BEI, kata Nyoman, bakal mempertanyakan transaksi kerja sama antara Garuda Indonesia dan PT Mahata Aero Teknologi. Pasalnya, kerja sama yang masih piutang itu dimasukkan sebagai pendapatan perseroan dalam laporan keuangan 2018.  

“Concern-nya, kami akan melihat nature transaksinya seperti apa. Dalam artian kontraknya seperti apa, karena kalau dalam catatan laporan keuangan kami tidak sampai detail melihat perjanjiannya. Yang perlu kami tahu ialah nature-nya, dasarnya apa,” jelasnya, Senin (29/4).

Bursa, jelas Nyoman, juga meminta manajemen Garuda Indonesia untuk membawa dokumen kontrak kerja sama dengan Mahata. Dokumen kerja sama itu akan disesuaikan dengan Pernyataan Standar Akuntansi Keuangan (PSAK).

“Kami harapkan besok (hari ini) mereka akan membawa kontrak atau perjanjiannya sehingga kami bisa tahu ini background-nya apa, nature transaksinya apa, sehingga baru kami bisa hubungkan bagaimana pencatatan atau recognation atas revenue itu sesuai dengan PSAK-nya,” ungkap dia.

Menurut Nyoman, secara akrual, ­piutang boleh dimasukkan ke ­pendapatan. “Itu kan hal yang umum karena memang ada prinsip untuk akrual. Hanya kan ­nature transaksinya yang perlu diperoleh,” tutur Nyoman.

Bursa sebelumnya telah mempelajari laporan keuangan Garuda Indonesia di 2018. Tahun lalu, Garuda Indonesia mencatat laba bersih sebanyak US$809,85 ribu. Laba tersebut akhirnya terbentuk karena meningkatnya pendapatan usaha lainnya yang mencapai US$306,88 juta.

Perlu penjelasan
Pada saat rapat umum pemegang saham (RUPS), dua komisaris maskapai pelat merah tersebut keberatan atas pengakuan laporan keuangan tersebut. Dalam laporan keuangan Garuda ­Indonesia terdapat pengakuan pendapatan atas transaksi perjanjian kerja sama penyediaan layanan konektivitas dalam penerbangan antara PT Mahata Aero Teknologi dan PT Citilink Indonesia.

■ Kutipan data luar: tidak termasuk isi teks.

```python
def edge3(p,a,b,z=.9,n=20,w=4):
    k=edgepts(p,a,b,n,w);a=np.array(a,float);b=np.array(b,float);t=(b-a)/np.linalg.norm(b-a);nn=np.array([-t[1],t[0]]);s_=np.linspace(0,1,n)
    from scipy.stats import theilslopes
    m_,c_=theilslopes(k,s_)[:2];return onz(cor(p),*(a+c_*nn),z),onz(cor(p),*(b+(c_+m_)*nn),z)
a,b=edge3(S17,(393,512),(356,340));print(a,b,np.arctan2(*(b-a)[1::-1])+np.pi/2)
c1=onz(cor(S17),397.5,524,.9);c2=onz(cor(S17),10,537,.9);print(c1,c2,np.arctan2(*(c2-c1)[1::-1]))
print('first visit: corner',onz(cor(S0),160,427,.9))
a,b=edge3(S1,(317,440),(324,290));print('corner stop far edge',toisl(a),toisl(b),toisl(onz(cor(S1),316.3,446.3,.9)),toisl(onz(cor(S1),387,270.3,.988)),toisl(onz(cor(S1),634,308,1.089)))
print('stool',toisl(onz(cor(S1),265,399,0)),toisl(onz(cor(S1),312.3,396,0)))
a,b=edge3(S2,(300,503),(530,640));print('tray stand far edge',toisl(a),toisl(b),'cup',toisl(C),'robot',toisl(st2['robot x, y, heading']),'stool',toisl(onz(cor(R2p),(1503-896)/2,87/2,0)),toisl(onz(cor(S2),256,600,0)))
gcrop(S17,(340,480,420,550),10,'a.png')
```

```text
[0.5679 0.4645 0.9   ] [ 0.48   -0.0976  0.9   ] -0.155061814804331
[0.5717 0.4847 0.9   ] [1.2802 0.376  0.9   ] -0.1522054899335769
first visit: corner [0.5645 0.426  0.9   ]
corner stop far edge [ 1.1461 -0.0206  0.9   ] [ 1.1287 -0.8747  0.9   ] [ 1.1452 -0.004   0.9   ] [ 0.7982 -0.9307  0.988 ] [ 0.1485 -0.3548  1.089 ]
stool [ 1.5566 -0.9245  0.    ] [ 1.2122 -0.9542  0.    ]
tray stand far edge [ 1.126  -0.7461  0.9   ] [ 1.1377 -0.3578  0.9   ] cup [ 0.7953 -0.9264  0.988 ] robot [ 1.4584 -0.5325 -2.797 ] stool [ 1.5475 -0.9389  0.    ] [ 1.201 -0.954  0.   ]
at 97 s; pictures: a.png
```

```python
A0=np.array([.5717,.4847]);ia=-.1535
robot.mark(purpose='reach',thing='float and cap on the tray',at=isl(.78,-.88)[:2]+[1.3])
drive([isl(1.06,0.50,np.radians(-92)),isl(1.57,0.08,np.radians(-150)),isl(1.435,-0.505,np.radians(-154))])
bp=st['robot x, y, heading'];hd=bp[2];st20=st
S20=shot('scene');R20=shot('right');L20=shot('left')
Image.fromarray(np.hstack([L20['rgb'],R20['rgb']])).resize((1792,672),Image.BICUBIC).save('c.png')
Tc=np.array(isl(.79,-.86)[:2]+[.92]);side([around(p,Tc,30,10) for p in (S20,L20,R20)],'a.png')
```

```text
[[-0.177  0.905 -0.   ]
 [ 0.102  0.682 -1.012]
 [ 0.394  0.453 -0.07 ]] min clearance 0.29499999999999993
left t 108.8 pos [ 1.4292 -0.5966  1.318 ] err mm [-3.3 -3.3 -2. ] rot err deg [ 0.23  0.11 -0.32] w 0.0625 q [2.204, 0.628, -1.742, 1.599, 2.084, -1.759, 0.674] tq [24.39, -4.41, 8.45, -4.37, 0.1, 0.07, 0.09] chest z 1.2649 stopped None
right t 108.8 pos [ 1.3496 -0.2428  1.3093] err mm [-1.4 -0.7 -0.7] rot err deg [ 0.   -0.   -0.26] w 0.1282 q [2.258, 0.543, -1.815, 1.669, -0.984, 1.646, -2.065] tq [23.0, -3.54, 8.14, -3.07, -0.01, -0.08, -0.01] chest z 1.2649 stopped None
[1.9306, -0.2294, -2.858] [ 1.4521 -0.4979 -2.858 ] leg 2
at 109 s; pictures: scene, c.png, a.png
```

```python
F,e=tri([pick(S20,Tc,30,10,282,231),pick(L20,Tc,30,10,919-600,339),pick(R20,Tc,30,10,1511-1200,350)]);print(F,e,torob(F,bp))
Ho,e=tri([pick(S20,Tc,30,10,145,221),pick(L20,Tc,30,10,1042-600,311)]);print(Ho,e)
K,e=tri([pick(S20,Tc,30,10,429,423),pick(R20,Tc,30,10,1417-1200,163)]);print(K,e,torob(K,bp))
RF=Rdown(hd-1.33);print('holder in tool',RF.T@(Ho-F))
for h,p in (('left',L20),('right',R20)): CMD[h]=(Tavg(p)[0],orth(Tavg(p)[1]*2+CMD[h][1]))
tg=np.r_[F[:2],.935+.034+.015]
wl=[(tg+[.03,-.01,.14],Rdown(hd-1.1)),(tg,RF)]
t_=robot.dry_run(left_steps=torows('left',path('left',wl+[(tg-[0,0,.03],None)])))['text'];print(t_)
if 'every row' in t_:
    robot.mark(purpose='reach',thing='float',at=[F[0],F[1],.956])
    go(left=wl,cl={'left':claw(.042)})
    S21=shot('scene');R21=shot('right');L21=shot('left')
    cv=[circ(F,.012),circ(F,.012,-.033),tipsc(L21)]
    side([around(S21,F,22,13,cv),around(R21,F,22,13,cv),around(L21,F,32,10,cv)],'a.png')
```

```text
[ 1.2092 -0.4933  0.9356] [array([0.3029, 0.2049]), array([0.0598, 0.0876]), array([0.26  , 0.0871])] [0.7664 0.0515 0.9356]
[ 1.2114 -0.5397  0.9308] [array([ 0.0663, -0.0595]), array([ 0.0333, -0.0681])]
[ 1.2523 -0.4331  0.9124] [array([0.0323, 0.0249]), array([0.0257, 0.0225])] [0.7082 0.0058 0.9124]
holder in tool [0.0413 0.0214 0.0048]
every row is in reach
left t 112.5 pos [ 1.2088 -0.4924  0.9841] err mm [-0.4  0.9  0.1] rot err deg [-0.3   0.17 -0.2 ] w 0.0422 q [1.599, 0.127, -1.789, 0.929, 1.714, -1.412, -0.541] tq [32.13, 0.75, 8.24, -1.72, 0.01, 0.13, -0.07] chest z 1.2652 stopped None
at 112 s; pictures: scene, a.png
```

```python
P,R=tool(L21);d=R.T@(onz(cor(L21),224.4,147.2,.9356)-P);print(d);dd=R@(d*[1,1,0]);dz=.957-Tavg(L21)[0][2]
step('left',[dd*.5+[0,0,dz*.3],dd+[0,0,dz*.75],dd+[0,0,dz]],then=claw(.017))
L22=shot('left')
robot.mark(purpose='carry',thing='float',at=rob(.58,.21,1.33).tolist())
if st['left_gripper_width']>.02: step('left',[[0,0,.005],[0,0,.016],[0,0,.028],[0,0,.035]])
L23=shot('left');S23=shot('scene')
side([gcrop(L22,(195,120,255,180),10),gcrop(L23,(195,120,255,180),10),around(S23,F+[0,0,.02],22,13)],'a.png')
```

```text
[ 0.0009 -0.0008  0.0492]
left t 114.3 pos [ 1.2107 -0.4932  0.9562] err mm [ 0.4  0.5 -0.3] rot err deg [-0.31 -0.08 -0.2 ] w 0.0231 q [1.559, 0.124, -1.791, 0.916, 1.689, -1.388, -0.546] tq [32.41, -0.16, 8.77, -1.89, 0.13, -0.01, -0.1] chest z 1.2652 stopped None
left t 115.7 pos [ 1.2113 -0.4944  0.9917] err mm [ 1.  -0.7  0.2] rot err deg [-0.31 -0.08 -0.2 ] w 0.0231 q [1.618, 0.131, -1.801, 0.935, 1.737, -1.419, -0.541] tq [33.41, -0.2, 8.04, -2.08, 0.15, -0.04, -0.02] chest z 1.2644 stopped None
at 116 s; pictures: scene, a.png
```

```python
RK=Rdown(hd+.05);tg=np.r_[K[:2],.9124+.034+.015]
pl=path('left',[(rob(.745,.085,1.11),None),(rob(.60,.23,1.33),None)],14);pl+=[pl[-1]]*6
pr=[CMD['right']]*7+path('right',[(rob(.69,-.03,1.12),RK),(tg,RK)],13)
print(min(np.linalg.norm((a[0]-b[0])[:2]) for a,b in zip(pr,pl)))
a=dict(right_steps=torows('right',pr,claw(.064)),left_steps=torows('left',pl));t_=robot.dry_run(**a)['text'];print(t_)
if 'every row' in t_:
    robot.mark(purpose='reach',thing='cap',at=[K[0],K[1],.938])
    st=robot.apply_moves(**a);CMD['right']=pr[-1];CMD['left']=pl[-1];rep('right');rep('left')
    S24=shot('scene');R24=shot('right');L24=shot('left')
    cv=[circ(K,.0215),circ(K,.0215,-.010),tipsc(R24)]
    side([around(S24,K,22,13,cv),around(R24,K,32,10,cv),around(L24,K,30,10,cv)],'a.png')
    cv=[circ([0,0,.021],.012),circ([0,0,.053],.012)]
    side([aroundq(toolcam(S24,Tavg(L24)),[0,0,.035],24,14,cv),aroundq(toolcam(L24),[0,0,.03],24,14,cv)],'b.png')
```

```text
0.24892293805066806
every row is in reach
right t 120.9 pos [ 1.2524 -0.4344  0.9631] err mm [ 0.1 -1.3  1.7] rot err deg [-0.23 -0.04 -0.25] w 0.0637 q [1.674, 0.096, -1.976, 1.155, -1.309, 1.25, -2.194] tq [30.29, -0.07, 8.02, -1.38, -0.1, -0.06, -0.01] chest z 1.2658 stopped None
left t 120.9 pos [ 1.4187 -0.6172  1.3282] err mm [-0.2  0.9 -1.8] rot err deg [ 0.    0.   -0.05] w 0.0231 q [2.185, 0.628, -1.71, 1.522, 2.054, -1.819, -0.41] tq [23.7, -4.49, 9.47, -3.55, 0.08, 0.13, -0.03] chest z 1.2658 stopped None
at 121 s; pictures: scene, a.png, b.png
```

Menurut mereka, pengakuan tersebut tidak sesuai dengan kaidah Pernyataan Standar Akuntansi Keuangan (PSAK) Nomor 23. Manajemen dan pemegang saham tertinggi Garuda Indonesia meng-akui pendapatan dari PT Mahata Aero Teknologi sebesar US$239,9 juta, dengan sebanyak US$28 juta merupakan bagi hasil yang didapatkan dari Sriwijaya Air. Padahal, uang itu masih dalam bentuk piutang.

Pengamat ekonomi Fithra Faisal menduga telah terjadi kesalahpahaman antara pihak komisaris dan direksi.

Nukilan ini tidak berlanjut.